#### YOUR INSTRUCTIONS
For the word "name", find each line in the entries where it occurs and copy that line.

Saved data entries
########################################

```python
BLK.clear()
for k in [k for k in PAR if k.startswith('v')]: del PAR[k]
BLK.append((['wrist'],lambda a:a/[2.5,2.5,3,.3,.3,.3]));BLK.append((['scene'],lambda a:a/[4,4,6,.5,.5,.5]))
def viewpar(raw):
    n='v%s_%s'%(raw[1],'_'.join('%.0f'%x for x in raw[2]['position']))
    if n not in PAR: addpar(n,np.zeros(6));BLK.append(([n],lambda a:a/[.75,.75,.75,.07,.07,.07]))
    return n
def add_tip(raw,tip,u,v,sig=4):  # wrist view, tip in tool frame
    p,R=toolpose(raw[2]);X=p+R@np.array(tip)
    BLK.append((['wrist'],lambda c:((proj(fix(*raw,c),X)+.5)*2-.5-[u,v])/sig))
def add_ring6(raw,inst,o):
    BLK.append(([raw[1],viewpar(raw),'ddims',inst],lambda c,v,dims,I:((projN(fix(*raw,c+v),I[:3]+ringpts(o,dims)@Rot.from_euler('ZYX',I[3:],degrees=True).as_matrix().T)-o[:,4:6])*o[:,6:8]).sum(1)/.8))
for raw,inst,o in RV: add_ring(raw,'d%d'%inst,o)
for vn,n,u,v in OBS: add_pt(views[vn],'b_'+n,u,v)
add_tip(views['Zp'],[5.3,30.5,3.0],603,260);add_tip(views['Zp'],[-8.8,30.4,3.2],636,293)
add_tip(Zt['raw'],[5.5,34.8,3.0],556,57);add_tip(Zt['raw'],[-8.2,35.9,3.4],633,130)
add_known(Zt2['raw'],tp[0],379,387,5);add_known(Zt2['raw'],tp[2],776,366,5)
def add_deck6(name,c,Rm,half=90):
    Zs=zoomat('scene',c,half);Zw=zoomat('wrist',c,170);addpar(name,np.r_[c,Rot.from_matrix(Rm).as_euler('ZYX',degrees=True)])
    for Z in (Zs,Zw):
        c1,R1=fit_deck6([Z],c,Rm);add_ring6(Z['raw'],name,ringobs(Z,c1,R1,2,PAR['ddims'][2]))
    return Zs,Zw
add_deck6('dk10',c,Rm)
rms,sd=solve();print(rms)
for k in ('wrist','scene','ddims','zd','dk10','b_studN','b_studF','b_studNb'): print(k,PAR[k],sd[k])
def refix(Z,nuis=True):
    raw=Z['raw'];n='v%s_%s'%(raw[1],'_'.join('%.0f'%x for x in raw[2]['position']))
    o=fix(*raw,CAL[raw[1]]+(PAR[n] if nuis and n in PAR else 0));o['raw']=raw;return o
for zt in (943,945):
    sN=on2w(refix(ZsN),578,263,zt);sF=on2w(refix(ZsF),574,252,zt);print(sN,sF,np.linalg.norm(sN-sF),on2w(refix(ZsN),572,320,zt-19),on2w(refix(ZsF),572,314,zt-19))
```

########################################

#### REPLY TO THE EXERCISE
def add_deck6(name,c,Rm,half=90):
    Zs=zoomat('scene',c,half);Zw=zoomat('wrist',c,170);addpar(name,np.r_[c,Rot.from_matrix(Rm).as_euler('ZYX',degrees=True)])
        c1,R1=fit_deck6([Z],c,Rm);add_ring6(Z['raw'],name,ringobs(Z,c1,R1,2,PAR['ddims'][2]))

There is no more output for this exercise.